Interior Secretary Ken Salazar—whose job it is to protect our natural resources, not animal dealers—unabashedly defended the watered-down version of the bill, assuring Americans that the compromise wouldn’t “suffocate” commerce.

It’s a strange lot that insists that pythons, rattlers, constrictors, vipers and other reptile species make good pets. Snakes shun contact with people and for good reason: They are wild animals who only suffer at the hands of humans. Reptiles do not want to be your friend. They want to be left alone.

Those who breed and sell reptiles make money. But how to understand those who buy and keep the animals? In Jennie Erin Smith’s remarkable book, Stolen World, which documents the scope and scale of this ruthless industry, one dealer puts it this way: “A venomous animal gives someone a sense of power and a sense of adventure in an otherwise mundane life.”

But for the animals who are shipped around the world crammed inside toilet paper tubes, plastic margarine tubs and shipping crates labeled “automotive parts,” a buyer’s need to be different is often a death sentence. Mortality is high. Dealers hope that some of what they call “inventory” will survive shipment, knowing full well that the box will arrive filled mostly with decomposing bodies.

Reptiles have specialized husbandry needs, including spectrum lighting, heat sources and dietary requirements, which are expensive, tedious and technical. Very few buyers have the knowledge or inclination to commit to the lifelong responsibility of the animals they acquire on a whim. Snakes usually end up living in small aquariums where they can’t even stretch out the full length of their bodies, much less move around or climb.

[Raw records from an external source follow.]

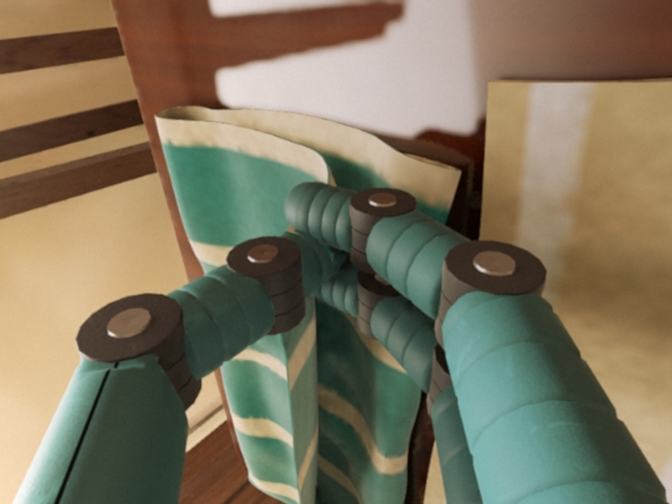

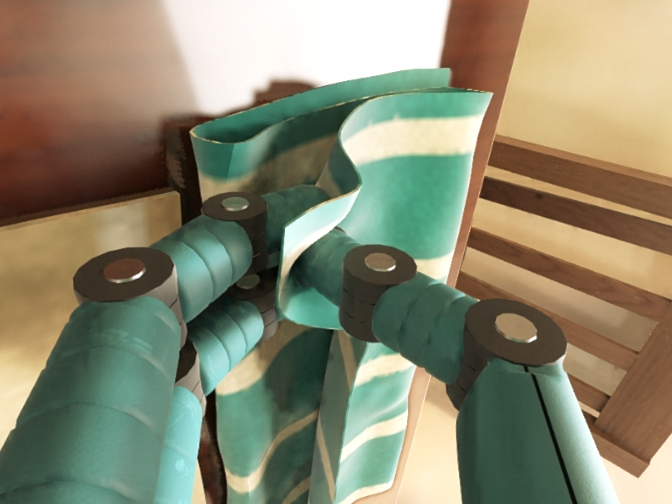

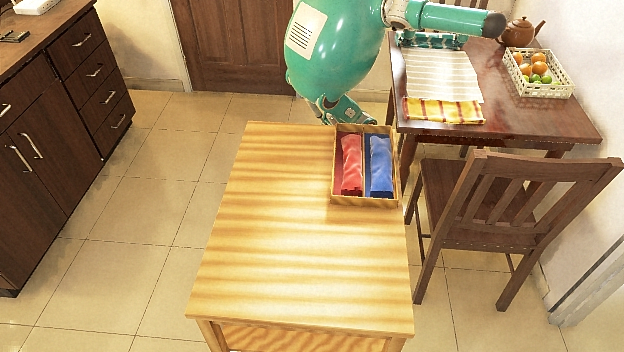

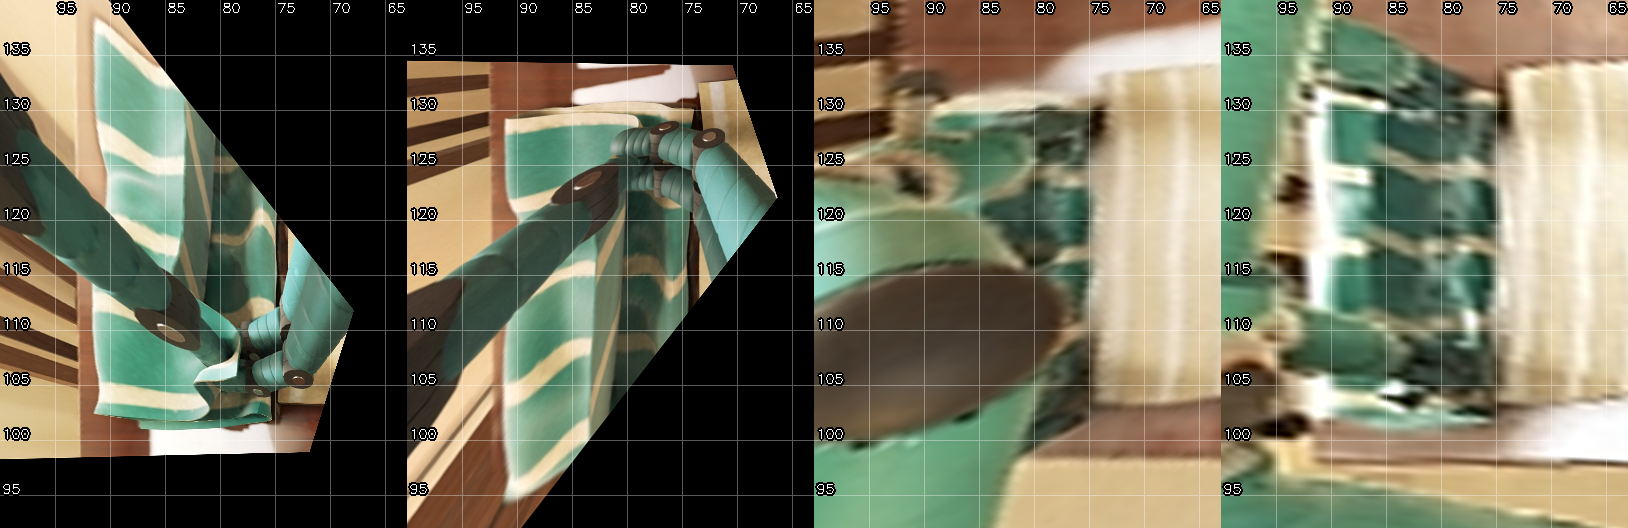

Because they can’t vocalize pain or discomfort, it’s easy for owners who feel inconvenienced and bored by their new chore to ignore a starving, dehydrated or sick snake. Snakes are relegated to eating whatever someone remembers to dump into their tanks. They are hauled out for shock value, but roughly handling even large snakes can cause serious internal injuries.

Rather than exploring lush jungles and swamps and experiencing all the sensory pleasures that they are so keenly attuned to, their lives become an interminable limbo. For the vast majority of snakes who aren’t abandoned in an area like the Everglades, where they stand a chance of surviving, death will be slow and painful. Those who manage to acclimate wreak havoc on natural ecosystems—as the new study found, invasive pythons and anacondas have all but wiped out bobcats, raccoons, rabbits and other animals in the Everglades—and cost taxpayers millions of dollars to combat.

Why should the interests of a small group trump cruelty to animals, public safety, taxpayers’ money and environmental devastation? Why did it take three years for the government to sign this weak bill into law? Who “needs” a pet anaconda, boa constrictor or python? These are all questions with no reasonable answer.